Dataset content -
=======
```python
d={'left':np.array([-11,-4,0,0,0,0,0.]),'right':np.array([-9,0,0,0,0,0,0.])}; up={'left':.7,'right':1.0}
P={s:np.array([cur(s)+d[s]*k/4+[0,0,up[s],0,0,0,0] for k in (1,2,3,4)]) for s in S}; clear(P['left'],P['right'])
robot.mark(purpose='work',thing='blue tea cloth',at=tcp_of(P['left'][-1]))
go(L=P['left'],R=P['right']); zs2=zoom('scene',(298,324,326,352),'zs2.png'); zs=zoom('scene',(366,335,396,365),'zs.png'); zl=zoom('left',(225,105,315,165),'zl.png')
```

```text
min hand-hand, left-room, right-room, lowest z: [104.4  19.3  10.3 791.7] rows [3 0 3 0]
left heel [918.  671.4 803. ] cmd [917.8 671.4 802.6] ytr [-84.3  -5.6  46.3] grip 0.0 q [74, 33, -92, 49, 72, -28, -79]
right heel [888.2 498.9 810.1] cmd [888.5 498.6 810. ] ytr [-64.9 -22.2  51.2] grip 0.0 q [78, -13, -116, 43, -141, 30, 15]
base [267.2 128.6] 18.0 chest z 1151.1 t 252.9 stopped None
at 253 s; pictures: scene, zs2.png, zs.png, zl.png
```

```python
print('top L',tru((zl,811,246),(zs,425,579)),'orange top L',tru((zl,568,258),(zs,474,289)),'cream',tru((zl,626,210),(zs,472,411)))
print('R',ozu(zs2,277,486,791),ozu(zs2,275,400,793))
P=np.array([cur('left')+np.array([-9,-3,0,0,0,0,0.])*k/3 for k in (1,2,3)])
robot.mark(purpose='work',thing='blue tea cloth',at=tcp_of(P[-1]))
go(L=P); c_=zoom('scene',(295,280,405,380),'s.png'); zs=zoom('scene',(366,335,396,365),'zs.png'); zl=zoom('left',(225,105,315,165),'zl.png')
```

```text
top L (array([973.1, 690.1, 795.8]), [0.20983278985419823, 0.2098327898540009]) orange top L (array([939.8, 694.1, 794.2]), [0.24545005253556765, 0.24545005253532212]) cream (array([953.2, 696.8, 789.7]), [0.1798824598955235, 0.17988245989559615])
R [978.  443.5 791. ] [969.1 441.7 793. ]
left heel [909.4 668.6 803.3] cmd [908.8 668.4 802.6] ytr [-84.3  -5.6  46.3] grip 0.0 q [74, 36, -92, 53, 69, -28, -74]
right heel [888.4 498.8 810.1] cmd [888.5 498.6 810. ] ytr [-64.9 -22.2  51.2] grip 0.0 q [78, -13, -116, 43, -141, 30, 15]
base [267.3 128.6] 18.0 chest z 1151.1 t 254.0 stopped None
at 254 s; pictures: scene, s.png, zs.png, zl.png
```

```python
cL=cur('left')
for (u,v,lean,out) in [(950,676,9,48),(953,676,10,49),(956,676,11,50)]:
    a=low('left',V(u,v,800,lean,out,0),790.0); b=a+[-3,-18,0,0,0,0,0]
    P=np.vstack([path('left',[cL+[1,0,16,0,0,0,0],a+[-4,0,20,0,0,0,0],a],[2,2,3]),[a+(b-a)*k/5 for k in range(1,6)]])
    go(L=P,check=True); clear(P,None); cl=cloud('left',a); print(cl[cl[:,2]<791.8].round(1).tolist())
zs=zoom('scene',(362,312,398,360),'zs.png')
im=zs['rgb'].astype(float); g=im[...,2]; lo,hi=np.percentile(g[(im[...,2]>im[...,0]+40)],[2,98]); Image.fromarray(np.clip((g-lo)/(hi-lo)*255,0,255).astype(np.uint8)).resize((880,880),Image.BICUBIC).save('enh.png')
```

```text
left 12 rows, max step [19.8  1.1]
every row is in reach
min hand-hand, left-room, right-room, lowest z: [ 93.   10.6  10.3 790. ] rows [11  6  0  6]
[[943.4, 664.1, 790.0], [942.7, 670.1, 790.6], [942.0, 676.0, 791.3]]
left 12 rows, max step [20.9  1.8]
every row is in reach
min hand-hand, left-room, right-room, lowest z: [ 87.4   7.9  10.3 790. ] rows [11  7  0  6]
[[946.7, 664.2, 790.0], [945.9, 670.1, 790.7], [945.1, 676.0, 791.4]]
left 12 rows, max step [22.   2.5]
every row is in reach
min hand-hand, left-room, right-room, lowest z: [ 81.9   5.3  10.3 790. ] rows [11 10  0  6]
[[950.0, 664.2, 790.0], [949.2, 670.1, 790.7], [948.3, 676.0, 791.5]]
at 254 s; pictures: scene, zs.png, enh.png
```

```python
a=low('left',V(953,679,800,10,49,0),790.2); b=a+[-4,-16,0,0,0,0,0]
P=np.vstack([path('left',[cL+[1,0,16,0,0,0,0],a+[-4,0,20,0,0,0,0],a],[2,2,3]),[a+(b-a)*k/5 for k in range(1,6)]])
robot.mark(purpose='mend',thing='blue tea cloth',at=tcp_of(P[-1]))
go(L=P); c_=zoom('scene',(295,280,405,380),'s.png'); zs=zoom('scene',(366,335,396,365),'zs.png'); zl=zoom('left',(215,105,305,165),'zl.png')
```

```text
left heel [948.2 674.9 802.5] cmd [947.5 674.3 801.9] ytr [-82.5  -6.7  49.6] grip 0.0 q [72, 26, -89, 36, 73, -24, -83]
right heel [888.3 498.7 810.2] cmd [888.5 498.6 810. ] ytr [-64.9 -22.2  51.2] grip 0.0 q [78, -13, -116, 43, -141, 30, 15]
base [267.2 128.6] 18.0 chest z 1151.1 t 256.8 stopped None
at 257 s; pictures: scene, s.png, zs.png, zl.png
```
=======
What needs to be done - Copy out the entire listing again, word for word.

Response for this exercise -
```python
d={'left':np.array([-11,-4,0,0,0,0,0.]),'right':np.array([-9,0,0,0,0,0,0.])}; up={'left':.7,'right':1.0}
P={s:np.array([cur(s)+d[s]*k/4+[0,0,up[s],0,0,0,0] for k in (1,2,3,4)]) for s in S}; clear(P['left'],P['right'])
robot.mark(purpose='work',thing='blue tea cloth',at=tcp_of(P['left'][-1]))
go(L=P['left'],R=P['right']); zs2=zoom('scene',(298,324,326,352),'zs2.png'); zs=zoom('scene',(366,335,396,365),'zs.png'); zl=zoom('left',(225,105,315,165),'zl.png')
```

```text
min hand-hand, left-room, right-room, lowest z: [104.4  19.3  10.3 791.7] rows [3 0 3 0]
left heel [918.  671.4 803. ] cmd [917.8 671.4 802.6] ytr [-84.3  -5.6  46.3] grip 0.0 q [74, 33, -92, 49, 72, -28, -79]
right heel [888.2 498.9 810.1] cmd [888.5 498.6 810. ] ytr [-64.9 -22.2  51.2] grip 0.0 q [78, -13, -116, 43, -141, 30, 15]
base [267.2 128.6] 18.0 chest z 1151.1 t 252.9 stopped None
at 253 s; pictures: scene, zs2.png, zs.png, zl.png
```

```python
print('top L',tru((zl,811,246),(zs,425,579)),'orange top L',tru((zl,568,258),(zs,474,289)),'cream',tru((zl,626,210),(zs,472,411)))
print('R',ozu(zs2,277,486,791),ozu(zs2,275,400,793))
P=np.array([cur('left')+np.array([-9,-3,0,0,0,0,0.])*k/3 for k in (1,2,3)])
robot.mark(purpose='work',thing='blue tea cloth',at=tcp_of(P[-1]))
go(L=P); c_=zoom('scene',(295,280,405,380),'s.png'); zs=zoom('scene',(366,335,396,365),'zs.png'); zl=zoom('left',(225,105,315,165),'zl.png')
```

```text
top L (array([973.1, 690.1, 795.8]), [0.20983278985419823, 0.2098327898540009]) orange top L (array([939.8, 694.1, 794.2]), [0.24545005253556765, 0.24545005253532212]) cream (array([953.2, 696.8, 789.7]), [0.1798824598955235, 0.17988245989559615])
R [978.  443.5 791. ] [969.1 441.7 793. ]
left heel [909.4 668.6 803.3] cmd [908.8 668.4 802.6] ytr [-84.3  -5.6  46.3] grip 0.0 q [74, 36, -92, 53, 69, -28, -74]
right heel [888.4 498.8 810.1] cmd [888.5 498.6 810. ] ytr [-64.9 -22.2  51.2] grip 0.0 q [78, -13, -116, 43, -141, 30, 15]
base [267.3 128.6] 18.0 chest z 1151.1 t 254.0 stopped None
at 254 s; pictures: scene, s.png, zs.png, zl.png
```

```python
cL=cur('left')
for (u,v,lean,out) in [(950,676,9,48),(953,676,10,49),(956,676,11,50)]:
    a=low('left',V(u,v,800,lean,out,0),790.0); b=a+[-3,-18,0,0,0,0,0]
    P=np.vstack([path('left',[cL+[1,0,16,0,0,0,0],a+[-4,0,20,0,0,0,0],a],[2,2,3]),[a+(b-a)*k/5 for k in range(1,6)]])
    go(L=P,check=True); clear(P,None); cl=cloud('left',a); print(cl[cl[:,2]<791.8].round(1).tolist())
zs=zoom('scene',(362,312,398,360),'zs.png')
im=zs['rgb'].astype(float); g=im[...,2]; lo,hi=np.percentile(g[(im[...,2]>im[...,0]+40)],[2,98]); Image.fromarray(np.clip((g-lo)/(hi-lo)*255,0,255).astype(np.uint8)).resize((880,880),Image.BICUBIC).save('enh.png')
```

```text
left 12 rows, max step [19.8  1.1]
every row is in reach
min hand-hand, left-room, right-room, lowest z: [ 93.   10.6  10.3 790. ] rows [11  6  0  6]
[[943.4, 664.1, 790.0], [942.7, 670.1, 790.6], [942.0, 676.0, 791.3]]
left 12 rows, max step [20.9  1.8]
every row is in reach
min hand-hand, left-room, right-room, lowest z: [ 87.4   7.9  10.3 790. ] rows [11  7  0  6]
[[946.7, 664.2, 790.0], [945.9, 670.1, 790.7], [945.1, 676.0, 791.4]]
left 12 rows, max step [22.   2.5]
every row is in reach
min hand-hand, left-room, right-room, lowest z: [ 81.9   5.3  10.3 790. ] rows [11 10  0  6]
[[950.0, 664.2, 790.0], [949.2, 670.1, 790.7], [948.3, 676.0, 791.5]]
at 254 s; pictures: scene, zs.png, enh.png
```

```python
a=low('left',V(953,679,800,10,49,0),790.2); b=a+[-4,-16,0,0,0,0,0]
P=np.vstack([path('left',[cL+[1,0,16,0,0,0,0],a+[-4,0,20,0,0,0,0],a],[2,2,3]),[a+(b-a)*k/5 for k in range(1,6)]])
robot.mark(purpose='mend',thing='blue tea cloth',at=tcp_of(P[-1]))
go(L=P); c_=zoom('scene',(295,280,405,380),'s.png'); zs=zoom('scene',(366,335,396,365),'zs.png'); zl=zoom('left',(215,105,305,165),'zl.png')
```

```text
left heel [948.2 674.9 802.5] cmd [947.5 674.3 801.9] ytr [-82.5  -6.7  49.6] grip 0.0 q [72, 26, -89, 36, 73, -24, -83]
right heel [888.3 498.7 810.2] cmd [888.5 498.6 810. ] ytr [-64.9 -22.2  51.2] grip 0.0 q [78, -13, -116, 43, -141, 30, 15]
base [267.2 128.6] 18.0 chest z 1151.1 t 256.8 stopped None
at 257 s; pictures: scene, s.png, zs.png, zl.png
```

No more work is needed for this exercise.